Snake was only just recovering from Suhn's attack as Fox's superior reflexes carried him down the hallway. Stepping out from behind his cover he attempted to level his pistol at the commander again, but was met with a great surprise. Steele had taken this opportunity to pick up the piece of equipment that had been hidden behind him on the table, and now Snake saw clearly what it was. It was an RPG-7 rocket launcher, and it was being pointed right in his direction.

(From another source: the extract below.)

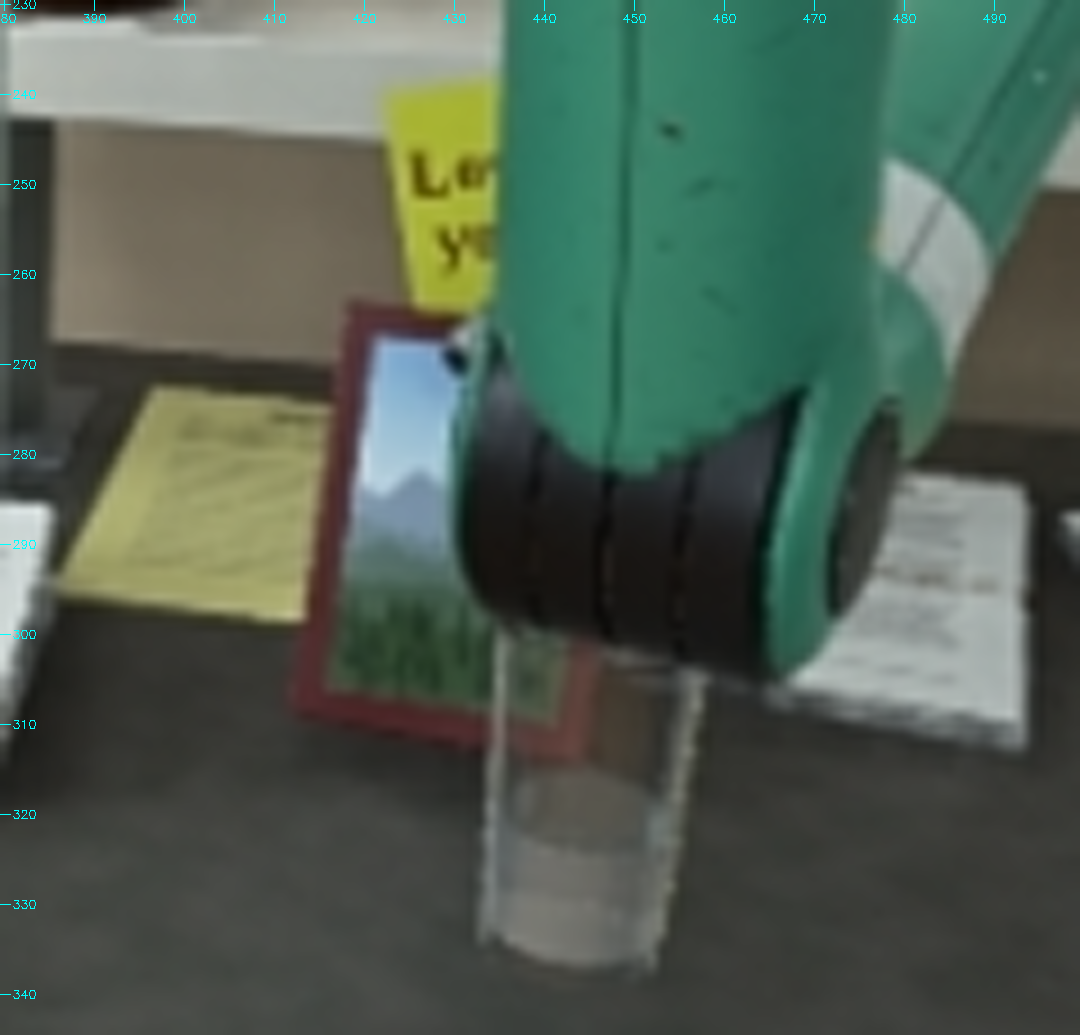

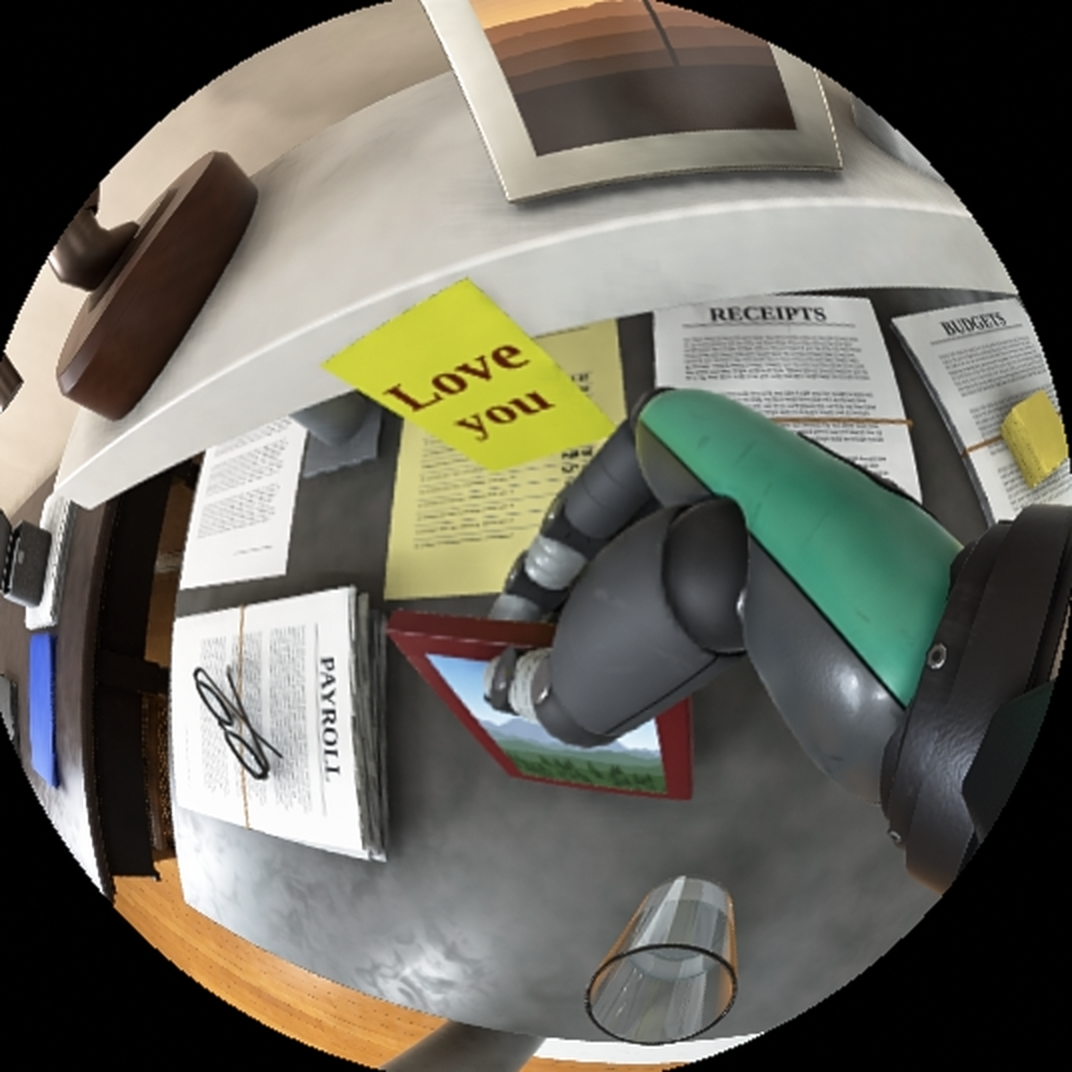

"Watch this," Steele taunted him, and grinned as he fired the weapon. Oh hell, Snake thought, and took a dive to the ground back behind the shelf which had given him cover before. The rocket slammed into it, scattered metal parts everywhere pelting Snake with little bits of shrapnel, and caused the heavy fixture to begin to tip over. Snake noticed the falling equipment with just enough time to roll out of the way. He caught a glimpse of the commander reloading the weapon through the settling dust and smoke, and jumped behind a new shelf to hide himself from view.

"I gave you a chance to let it go," Steele yelled to him. "You should have taken it. I would sooner destroy all of this than let you take it back to Outer Heaven."

He began an advance into the maze of girders and armor, and Snake began a retreat back toward the giant metal feet.